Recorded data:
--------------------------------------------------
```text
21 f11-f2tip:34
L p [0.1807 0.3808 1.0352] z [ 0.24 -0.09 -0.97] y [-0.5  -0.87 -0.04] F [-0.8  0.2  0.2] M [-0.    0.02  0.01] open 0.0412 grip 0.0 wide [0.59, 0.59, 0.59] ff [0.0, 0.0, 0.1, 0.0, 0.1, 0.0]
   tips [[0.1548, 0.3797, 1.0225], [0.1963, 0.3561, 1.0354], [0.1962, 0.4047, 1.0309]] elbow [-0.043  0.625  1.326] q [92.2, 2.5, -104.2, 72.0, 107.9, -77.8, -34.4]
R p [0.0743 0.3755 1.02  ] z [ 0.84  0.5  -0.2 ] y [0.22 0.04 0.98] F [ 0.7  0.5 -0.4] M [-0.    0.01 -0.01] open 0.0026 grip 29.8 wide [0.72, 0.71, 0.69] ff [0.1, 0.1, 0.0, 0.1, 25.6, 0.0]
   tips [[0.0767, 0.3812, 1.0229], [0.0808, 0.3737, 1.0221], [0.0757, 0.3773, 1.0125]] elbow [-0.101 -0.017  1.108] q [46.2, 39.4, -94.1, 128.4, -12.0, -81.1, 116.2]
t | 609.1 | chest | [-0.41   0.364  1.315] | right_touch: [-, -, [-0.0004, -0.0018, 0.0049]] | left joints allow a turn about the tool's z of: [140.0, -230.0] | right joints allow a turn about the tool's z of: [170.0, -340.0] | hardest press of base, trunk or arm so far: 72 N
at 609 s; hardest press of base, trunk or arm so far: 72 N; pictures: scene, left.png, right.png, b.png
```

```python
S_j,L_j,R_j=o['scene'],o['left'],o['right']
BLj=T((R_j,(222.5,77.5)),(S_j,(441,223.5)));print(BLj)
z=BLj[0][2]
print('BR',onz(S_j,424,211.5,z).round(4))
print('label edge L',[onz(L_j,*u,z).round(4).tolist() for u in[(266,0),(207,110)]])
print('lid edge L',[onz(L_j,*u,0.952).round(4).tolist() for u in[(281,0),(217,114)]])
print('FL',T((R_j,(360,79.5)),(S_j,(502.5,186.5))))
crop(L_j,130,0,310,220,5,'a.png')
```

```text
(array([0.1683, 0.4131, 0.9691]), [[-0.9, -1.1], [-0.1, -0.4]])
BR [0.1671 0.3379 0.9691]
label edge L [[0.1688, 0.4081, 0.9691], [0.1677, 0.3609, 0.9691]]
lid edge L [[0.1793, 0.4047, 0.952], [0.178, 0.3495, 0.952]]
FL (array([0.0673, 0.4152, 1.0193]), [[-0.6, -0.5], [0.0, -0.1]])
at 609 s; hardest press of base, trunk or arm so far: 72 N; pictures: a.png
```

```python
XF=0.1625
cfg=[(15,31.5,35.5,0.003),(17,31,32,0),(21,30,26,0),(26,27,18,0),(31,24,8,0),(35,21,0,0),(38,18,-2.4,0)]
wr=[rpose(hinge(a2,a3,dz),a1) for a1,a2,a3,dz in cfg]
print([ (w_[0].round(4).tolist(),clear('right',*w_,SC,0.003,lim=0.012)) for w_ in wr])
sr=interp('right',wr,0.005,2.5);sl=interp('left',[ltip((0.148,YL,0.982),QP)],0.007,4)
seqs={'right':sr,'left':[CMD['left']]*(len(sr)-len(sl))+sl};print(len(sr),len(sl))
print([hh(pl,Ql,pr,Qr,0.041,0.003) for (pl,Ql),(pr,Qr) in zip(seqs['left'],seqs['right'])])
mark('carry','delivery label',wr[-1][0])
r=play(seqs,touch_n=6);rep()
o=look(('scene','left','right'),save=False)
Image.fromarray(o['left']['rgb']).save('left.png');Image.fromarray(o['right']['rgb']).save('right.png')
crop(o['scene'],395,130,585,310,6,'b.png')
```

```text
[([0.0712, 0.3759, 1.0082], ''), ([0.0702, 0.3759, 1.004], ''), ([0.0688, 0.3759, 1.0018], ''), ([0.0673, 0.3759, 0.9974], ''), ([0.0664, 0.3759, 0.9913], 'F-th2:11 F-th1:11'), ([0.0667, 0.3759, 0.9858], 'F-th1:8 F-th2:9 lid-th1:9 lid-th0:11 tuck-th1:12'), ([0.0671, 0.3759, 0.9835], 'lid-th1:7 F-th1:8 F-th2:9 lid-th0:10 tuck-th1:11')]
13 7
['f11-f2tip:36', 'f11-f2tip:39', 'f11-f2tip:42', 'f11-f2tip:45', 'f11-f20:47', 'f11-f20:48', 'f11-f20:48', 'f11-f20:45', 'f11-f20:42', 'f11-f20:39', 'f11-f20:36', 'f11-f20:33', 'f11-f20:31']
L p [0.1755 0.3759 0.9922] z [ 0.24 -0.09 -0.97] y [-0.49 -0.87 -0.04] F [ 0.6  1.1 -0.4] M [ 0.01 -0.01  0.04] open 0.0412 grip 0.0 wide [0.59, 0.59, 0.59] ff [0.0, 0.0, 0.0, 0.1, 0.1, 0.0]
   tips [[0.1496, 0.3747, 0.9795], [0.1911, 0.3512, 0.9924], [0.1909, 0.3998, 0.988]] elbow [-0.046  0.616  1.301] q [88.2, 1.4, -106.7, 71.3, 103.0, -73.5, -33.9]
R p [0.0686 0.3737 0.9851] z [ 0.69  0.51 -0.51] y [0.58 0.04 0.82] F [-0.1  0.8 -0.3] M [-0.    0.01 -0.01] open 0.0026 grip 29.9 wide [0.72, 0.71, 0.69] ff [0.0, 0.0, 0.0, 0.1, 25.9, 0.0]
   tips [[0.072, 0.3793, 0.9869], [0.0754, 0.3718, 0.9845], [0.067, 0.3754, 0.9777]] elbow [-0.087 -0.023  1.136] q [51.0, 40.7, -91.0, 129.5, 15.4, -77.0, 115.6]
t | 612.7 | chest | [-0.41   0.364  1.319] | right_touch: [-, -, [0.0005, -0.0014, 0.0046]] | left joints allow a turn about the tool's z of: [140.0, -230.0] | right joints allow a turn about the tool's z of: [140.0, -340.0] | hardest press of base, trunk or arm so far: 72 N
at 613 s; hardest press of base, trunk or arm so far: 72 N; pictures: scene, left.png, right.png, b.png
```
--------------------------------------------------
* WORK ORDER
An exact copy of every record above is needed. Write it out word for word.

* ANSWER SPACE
```text
21 f11-f2tip:34
L p [0.1807 0.3808 1.0352] z [ 0.24 -0.09 -0.97] y [-0.5  -0.87 -0.04] F [-0.8  0.2  0.2] M [-0.    0.02  0.01] open 0.0412 grip 0.0 wide [0.59, 0.59, 0.59] ff [0.0, 0.0, 0.1, 0.0, 0.1, 0.0]
   tips [[0.1548, 0.3797, 1.0225], [0.1963, 0.3561, 1.0354], [0.1962, 0.4047, 1.0309]] elbow [-0.043  0.625  1.326] q [92.2, 2.5, -104.2, 72.0, 107.9, -77.8, -34.4]
R p [0.0743 0.3755 1.02  ] z [ 0.84  0.5  -0.2 ] y [0.22 0.04 0.98] F [ 0.7  0.5 -0.4] M [-0.    0.01 -0.01] open 0.0026 grip 29.8 wide [0.72, 0.71, 0.69] ff [0.1, 0.1, 0.0, 0.1, 25.6, 0.0]
   tips [[0.0767, 0.3812, 1.0229], [0.0808, 0.3737, 1.0221], [0.0757, 0.3773, 1.0125]] elbow [-0.101 -0.017  1.108] q [46.2, 39.4, -94.1, 128.4, -12.0, -81.1, 116.2]
t | 609.1 | chest | [-0.41   0.364  1.315] | right_touch: [-, -, [-0.0004, -0.0018, 0.0049]] | left joints allow a turn about the tool's z of: [140.0, -230.0] | right joints allow a turn about the tool's z of: [170.0, -340.0] | hardest press of base, trunk or arm so far: 72 N
at 609 s; hardest press of base, trunk or arm so far: 72 N; pictures: scene, left.png, right.png, b.png
```

```python
S_j,L_j,R_j=o['scene'],o['left'],o['right']
BLj=T((R_j,(222.5,77.5)),(S_j,(441,223.5)));print(BLj)
z=BLj[0][2]
print('BR',onz(S_j,424,211.5,z).round(4))
print('label edge L',[onz(L_j,*u,z).round(4).tolist() for u in[(266,0),(207,110)]])
print('lid edge L',[onz(L_j,*u,0.952).round(4).tolist() for u in[(281,0),(217,114)]])
print('FL',T((R_j,(360,79.5)),(S_j,(502.5,186.5))))
crop(L_j,130,0,310,220,5,'a.png')
```

```text
(array([0.1683, 0.4131, 0.9691]), [[-0.9, -1.1], [-0.1, -0.4]])
BR [0.1671 0.3379 0.9691]
label edge L [[0.1688, 0.4081, 0.9691], [0.1677, 0.3609, 0.9691]]
lid edge L [[0.1793, 0.4047, 0.952], [0.178, 0.3495, 0.952]]
FL (array([0.0673, 0.4152, 1.0193]), [[-0.6, -0.5], [0.0, -0.1]])
at 609 s; hardest press of base, trunk or arm so far: 72 N; pictures: a.png
```

```python
XF=0.1625
cfg=[(15,31.5,35.5,0.003),(17,31,32,0),(21,30,26,0),(26,27,18,0),(31,24,8,0),(35,21,0,0),(38,18,-2.4,0)]
wr=[rpose(hinge(a2,a3,dz),a1) for a1,a2,a3,dz in cfg]
print([ (w_[0].round(4).tolist(),clear('right',*w_,SC,0.003,lim=0.012)) for w_ in wr])
sr=interp('right',wr,0.005,2.5);sl=interp('left',[ltip((0.148,YL,0.982),QP)],0.007,4)
seqs={'right':sr,'left':[CMD['left']]*(len(sr)-len(sl))+sl};print(len(sr),len(sl))
print([hh(pl,Ql,pr,Qr,0.041,0.003) for (pl,Ql),(pr,Qr) in zip(seqs['left'],seqs['right'])])
mark('carry','delivery label',wr[-1][0])
r=play(seqs,touch_n=6);rep()
o=look(('scene','left','right'),save=False)
Image.fromarray(o['left']['rgb']).save('left.png');Image.fromarray(o['right']['rgb']).save('right.png')
crop(o['scene'],395,130,585,310,6,'b.png')
```

```text
[([0.0712, 0.3759, 1.0082], ''), ([0.0702, 0.3759, 1.004], ''), ([0.0688, 0.3759, 1.0018], ''), ([0.0673, 0.3759, 0.9974], ''), ([0.0664, 0.3759, 0.9913], 'F-th2:11 F-th1:11'), ([0.0667, 0.3759, 0.9858], 'F-th1:8 F-th2:9 lid-th1:9 lid-th0:11 tuck-th1:12'), ([0.0671, 0.3759, 0.9835], 'lid-th1:7 F-th1:8 F-th2:9 lid-th0:10 tuck-th1:11')]
13 7
['f11-f2tip:36', 'f11-f2tip:39', 'f11-f2tip:42', 'f11-f2tip:45', 'f11-f20:47', 'f11-f20:48', 'f11-f20:48', 'f11-f20:45', 'f11-f20:42', 'f11-f20:39', 'f11-f20:36', 'f11-f20:33', 'f11-f20:31']
L p [0.1755 0.3759 0.9922] z [ 0.24 -0.09 -0.97] y [-0.49 -0.87 -0.04] F [ 0.6  1.1 -0.4] M [ 0.01 -0.01  0.04] open 0.0412 grip 0.0 wide [0.59, 0.59, 0.59] ff [0.0, 0.0, 0.0, 0.1, 0.1, 0.0]
   tips [[0.1496, 0.3747, 0.9795], [0.1911, 0.3512, 0.9924], [0.1909, 0.3998, 0.988]] elbow [-0.046  0.616  1.301] q [88.2, 1.4, -106.7, 71.3, 103.0, -73.5, -33.9]
R p [0.0686 0.3737 0.9851] z [ 0.69  0.51 -0.51] y [0.58 0.04 0.82] F [-0.1  0.8 -0.3] M [-0.    0.01 -0.01] open 0.0026 grip 29.9 wide [0.72, 0.71, 0.69] ff [0.0, 0.0, 0.0, 0.1, 25.9, 0.0]
   tips [[0.072, 0.3793, 0.9869], [0.0754, 0.3718, 0.9845], [0.067, 0.3754, 0.9777]] elbow [-0.087 -0.023  1.136] q [51.0, 40.7, -91.0, 129.5, 15.4, -77.0, 115.6]
t | 612.7 | chest | [-0.41   0.364  1.319] | right_touch: [-, -, [0.0005, -0.0014, 0.0046]] | left joints allow a turn about the tool's z of: [140.0, -230.0] | right joints allow a turn about the tool's z of: [140.0, -340.0] | hardest press of base, trunk or arm so far: 72 N
at 613 s; hardest press of base, trunk or arm so far: 72 N; pictures: scene, left.png, right.png, b.png
```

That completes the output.